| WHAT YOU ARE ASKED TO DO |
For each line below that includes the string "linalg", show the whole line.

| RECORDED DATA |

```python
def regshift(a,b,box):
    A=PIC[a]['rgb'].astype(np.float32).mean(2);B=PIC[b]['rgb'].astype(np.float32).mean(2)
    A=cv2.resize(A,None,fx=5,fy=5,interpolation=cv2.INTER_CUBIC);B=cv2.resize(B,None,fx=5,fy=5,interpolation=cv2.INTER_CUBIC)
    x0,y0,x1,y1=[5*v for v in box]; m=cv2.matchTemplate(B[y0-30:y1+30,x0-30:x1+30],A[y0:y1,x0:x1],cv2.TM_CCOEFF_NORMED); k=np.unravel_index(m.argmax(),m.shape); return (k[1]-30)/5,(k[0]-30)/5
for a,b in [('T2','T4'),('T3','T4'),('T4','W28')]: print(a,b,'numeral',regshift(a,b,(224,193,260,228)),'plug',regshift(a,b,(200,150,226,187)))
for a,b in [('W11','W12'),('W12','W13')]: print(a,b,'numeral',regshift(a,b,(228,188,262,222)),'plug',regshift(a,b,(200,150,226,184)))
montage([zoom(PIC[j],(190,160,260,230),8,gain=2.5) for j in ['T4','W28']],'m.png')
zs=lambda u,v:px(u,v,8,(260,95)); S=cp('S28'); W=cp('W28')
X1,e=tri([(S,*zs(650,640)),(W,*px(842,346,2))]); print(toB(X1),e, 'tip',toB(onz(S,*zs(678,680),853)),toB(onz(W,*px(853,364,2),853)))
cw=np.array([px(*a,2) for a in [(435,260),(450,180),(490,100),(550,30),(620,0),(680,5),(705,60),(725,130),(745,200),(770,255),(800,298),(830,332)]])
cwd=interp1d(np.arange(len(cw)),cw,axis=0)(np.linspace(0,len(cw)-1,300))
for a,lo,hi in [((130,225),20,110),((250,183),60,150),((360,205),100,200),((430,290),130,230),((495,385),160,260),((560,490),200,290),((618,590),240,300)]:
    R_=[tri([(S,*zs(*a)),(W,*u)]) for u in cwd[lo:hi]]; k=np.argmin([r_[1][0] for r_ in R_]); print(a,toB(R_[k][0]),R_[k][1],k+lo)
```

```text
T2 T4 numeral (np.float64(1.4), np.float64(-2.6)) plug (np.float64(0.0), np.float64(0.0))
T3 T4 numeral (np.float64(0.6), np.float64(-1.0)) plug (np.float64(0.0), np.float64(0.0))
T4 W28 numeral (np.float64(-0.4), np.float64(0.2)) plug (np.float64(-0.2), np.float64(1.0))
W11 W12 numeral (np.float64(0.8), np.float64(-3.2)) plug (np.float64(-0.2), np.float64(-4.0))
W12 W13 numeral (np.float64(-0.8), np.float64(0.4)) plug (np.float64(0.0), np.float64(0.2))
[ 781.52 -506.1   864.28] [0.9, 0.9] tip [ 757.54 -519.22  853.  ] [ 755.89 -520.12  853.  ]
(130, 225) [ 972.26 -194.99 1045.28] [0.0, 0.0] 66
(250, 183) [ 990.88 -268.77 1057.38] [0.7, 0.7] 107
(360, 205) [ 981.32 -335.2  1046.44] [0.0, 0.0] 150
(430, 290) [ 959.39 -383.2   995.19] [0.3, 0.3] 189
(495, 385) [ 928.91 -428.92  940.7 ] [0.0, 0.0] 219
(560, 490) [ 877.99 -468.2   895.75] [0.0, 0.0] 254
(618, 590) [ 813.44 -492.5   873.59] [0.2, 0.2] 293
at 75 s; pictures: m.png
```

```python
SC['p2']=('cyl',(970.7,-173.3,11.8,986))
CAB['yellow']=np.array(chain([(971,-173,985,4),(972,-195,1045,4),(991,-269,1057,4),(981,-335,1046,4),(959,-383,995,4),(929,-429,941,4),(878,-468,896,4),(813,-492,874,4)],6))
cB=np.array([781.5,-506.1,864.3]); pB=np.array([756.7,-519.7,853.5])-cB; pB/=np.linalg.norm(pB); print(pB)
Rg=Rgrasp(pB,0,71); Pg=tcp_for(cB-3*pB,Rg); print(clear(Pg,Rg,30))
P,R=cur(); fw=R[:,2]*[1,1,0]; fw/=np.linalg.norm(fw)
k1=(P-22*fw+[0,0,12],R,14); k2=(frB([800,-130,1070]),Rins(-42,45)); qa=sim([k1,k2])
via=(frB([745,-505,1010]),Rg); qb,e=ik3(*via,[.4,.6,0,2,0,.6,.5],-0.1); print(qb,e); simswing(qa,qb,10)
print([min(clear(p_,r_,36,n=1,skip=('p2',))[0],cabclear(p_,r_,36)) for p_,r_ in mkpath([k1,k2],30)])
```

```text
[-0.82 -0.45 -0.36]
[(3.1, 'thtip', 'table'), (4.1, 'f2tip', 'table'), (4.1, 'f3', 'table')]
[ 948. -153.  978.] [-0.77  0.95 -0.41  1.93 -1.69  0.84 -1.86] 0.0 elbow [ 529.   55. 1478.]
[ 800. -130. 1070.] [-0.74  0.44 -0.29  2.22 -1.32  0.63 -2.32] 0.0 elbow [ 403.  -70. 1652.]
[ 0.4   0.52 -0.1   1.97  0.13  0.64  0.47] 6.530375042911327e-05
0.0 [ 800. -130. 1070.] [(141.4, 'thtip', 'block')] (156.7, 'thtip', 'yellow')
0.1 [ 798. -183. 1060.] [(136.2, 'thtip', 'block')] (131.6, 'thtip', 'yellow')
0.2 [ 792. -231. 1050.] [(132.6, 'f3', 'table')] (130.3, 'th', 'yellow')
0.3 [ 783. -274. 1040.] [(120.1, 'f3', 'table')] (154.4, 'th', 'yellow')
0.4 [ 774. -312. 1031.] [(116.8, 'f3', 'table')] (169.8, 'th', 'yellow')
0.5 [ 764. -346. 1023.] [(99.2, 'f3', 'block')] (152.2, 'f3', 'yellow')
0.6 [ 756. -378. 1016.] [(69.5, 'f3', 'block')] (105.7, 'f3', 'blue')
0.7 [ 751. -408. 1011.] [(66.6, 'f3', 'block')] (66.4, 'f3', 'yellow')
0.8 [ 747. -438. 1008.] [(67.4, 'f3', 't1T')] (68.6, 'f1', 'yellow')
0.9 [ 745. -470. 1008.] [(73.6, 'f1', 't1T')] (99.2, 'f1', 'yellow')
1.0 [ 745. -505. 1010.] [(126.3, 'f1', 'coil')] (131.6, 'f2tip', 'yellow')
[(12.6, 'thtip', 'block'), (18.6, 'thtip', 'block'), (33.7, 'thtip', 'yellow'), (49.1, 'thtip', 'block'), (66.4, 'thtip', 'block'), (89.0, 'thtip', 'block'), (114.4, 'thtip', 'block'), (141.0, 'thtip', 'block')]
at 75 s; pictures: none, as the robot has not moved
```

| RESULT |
cB=np.array([781.5,-506.1,864.3]); pB=np.array([756.7,-519.7,853.5])-cB; pB/=np.linalg.norm(pB); print(pB)
P,R=cur(); fw=R[:,2]*[1,1,0]; fw/=np.linalg.norm(fw)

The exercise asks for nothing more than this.